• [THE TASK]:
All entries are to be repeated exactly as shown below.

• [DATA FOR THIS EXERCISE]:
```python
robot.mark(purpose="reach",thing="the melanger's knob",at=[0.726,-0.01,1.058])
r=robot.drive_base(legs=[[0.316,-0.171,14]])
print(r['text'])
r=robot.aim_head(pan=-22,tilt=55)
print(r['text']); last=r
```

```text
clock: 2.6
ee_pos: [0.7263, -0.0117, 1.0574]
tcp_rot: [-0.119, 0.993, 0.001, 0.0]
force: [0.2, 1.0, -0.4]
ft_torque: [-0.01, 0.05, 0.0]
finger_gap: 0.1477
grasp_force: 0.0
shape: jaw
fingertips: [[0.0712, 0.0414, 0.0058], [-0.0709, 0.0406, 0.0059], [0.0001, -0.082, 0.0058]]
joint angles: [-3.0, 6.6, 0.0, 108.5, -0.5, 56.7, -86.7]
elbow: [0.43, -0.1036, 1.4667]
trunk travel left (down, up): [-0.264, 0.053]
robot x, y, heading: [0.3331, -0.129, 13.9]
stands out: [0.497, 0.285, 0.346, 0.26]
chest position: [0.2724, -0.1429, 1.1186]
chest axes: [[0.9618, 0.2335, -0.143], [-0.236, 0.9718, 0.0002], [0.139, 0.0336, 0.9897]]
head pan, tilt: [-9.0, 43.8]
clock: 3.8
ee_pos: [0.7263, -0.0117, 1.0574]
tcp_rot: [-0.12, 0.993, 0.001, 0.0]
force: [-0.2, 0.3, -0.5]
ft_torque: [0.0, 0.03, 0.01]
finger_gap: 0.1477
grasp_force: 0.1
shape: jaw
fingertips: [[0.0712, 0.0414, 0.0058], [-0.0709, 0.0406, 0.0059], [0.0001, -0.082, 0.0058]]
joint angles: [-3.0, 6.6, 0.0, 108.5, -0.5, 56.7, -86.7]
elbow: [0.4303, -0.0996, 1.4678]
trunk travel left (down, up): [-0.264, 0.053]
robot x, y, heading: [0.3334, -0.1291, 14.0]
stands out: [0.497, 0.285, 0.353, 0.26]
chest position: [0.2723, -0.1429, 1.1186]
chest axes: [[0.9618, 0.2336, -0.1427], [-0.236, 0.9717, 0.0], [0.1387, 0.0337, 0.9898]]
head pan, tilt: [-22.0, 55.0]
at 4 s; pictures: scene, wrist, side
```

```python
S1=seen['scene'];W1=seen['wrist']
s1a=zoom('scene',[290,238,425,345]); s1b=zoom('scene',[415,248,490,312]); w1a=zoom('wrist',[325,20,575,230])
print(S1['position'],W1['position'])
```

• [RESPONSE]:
```python
robot.mark(purpose="reach",thing="the melanger's knob",at=[0.726,-0.01,1.058])
r=robot.drive_base(legs=[[0.316,-0.171,14]])
print(r['text'])
r=robot.aim_head(pan=-22,tilt=55)
print(r['text']); last=r
```

```text
clock: 2.6
ee_pos: [0.7263, -0.0117, 1.0574]
tcp_rot: [-0.119, 0.993, 0.001, 0.0]
force: [0.2, 1.0, -0.4]
ft_torque: [-0.01, 0.05, 0.0]
finger_gap: 0.1477
grasp_force: 0.0
shape: jaw
fingertips: [[0.0712, 0.0414, 0.0058], [-0.0709, 0.0406, 0.0059], [0.0001, -0.082, 0.0058]]
joint angles: [-3.0, 6.6, 0.0, 108.5, -0.5, 56.7, -86.7]
elbow: [0.43, -0.1036, 1.4667]
trunk travel left (down, up): [-0.264, 0.053]
robot x, y, heading: [0.3331, -0.129, 13.9]
stands out: [0.497, 0.285, 0.346, 0.26]
chest position: [0.2724, -0.1429, 1.1186]
chest axes: [[0.9618, 0.2335, -0.143], [-0.236, 0.9718, 0.0002], [0.139, 0.0336, 0.9897]]
head pan, tilt: [-9.0, 43.8]
clock: 3.8
ee_pos: [0.7263, -0.0117, 1.0574]
tcp_rot: [-0.12, 0.993, 0.001, 0.0]
force: [-0.2, 0.3, -0.5]
ft_torque: [0.0, 0.03, 0.01]
finger_gap: 0.1477
grasp_force: 0.1
shape: jaw
fingertips: [[0.0712, 0.0414, 0.0058], [-0.0709, 0.0406, 0.0059], [0.0001, -0.082, 0.0058]]
joint angles: [-3.0, 6.6, 0.0, 108.5, -0.5, 56.7, -86.7]
elbow: [0.4303, -0.0996, 1.4678]
trunk travel left (down, up): [-0.264, 0.053]
robot x, y, heading: [0.3334, -0.1291, 14.0]
stands out: [0.497, 0.285, 0.353, 0.26]
chest position: [0.2723, -0.1429, 1.1186]
chest axes: [[0.9618, 0.2336, -0.1427], [-0.236, 0.9717, 0.0], [0.1387, 0.0337, 0.9898]]
head pan, tilt: [-22.0, 55.0]
at 4 s; pictures: scene, wrist, side
```

```python
S1=seen['scene'];W1=seen['wrist']
s1a=zoom('scene',[290,238,425,345]); s1b=zoom('scene',[415,248,490,312]); w1a=zoom('wrist',[325,20,575,230])
print(S1['position'],W1['position'])
```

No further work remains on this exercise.